闻言,杨一殊也点头附和:“刑部的人一向懂规矩,听闻田升阳生性稳重,能让他闯金銮殿,定然有大事发生。”
话已至此,晋安皇自然不做他想,大手一挥便让人去将等在殿外的田升阳请进来。
见此,杨一殊低头,嘴边荡开一抹浅浅笑意。
人来了,好戏就要开场了。
一直暗中打量着杨一殊的蒋伯文见他莫名一笑,心中忽然有了不好的预感。
可惜他人在朝堂,就算本事通天,也不知外界到底发生了何事。
很快,田升阳疾步上前,俯首跪在殿中:“微臣田升阳见过陛下。
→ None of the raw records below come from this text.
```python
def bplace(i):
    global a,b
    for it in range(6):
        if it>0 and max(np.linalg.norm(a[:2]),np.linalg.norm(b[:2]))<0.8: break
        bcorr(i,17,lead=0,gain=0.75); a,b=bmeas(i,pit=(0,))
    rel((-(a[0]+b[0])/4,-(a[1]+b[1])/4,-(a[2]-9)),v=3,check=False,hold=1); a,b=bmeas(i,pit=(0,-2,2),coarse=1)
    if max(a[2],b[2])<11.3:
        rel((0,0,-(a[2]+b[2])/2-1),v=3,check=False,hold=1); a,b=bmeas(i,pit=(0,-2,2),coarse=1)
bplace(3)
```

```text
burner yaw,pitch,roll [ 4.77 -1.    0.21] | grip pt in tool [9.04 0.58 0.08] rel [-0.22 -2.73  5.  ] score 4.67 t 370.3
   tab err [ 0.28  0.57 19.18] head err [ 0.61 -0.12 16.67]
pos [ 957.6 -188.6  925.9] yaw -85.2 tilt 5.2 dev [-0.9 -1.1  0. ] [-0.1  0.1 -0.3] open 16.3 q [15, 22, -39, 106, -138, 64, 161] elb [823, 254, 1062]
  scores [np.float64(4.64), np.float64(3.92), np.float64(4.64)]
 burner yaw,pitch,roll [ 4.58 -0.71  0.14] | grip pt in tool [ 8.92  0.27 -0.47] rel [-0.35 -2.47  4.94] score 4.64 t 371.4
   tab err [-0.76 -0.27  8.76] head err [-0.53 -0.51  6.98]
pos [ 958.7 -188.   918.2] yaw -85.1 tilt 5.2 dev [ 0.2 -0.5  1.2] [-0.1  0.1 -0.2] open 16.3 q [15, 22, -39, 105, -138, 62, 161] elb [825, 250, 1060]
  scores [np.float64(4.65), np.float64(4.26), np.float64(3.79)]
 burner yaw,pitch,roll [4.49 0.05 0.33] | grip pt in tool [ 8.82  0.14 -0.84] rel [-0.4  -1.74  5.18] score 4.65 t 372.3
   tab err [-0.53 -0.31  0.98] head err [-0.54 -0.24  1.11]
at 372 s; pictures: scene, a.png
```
”
晋安皇摆了摆手,示意他起来:“免礼,田主事有话直说。”
“谢陛下隆恩。”田升阳站了起来,垂眸望向光滑的地方,扬声道:“今日辰初,有一名唤白逸的男子登上申冤台,击鼓申冤。”
“哦?竟有此事?”晋安皇微微讶异的道。
他登基至今,已有几十年,这些年间从未有人敢登申冤台申冤。
今日突然听闻有人击鼓鸣冤,他倒是有些新鲜。
“有一事微臣不敢做主,特来请问陛下的意思。”田升阳如实道。
“刑部负责审案查案,既有人鸣冤,你大可按规矩条例行事,问朕又有何用?”晋安皇心生不悦,这田主事是越活越回去了,一点小事何须来过问他的意见?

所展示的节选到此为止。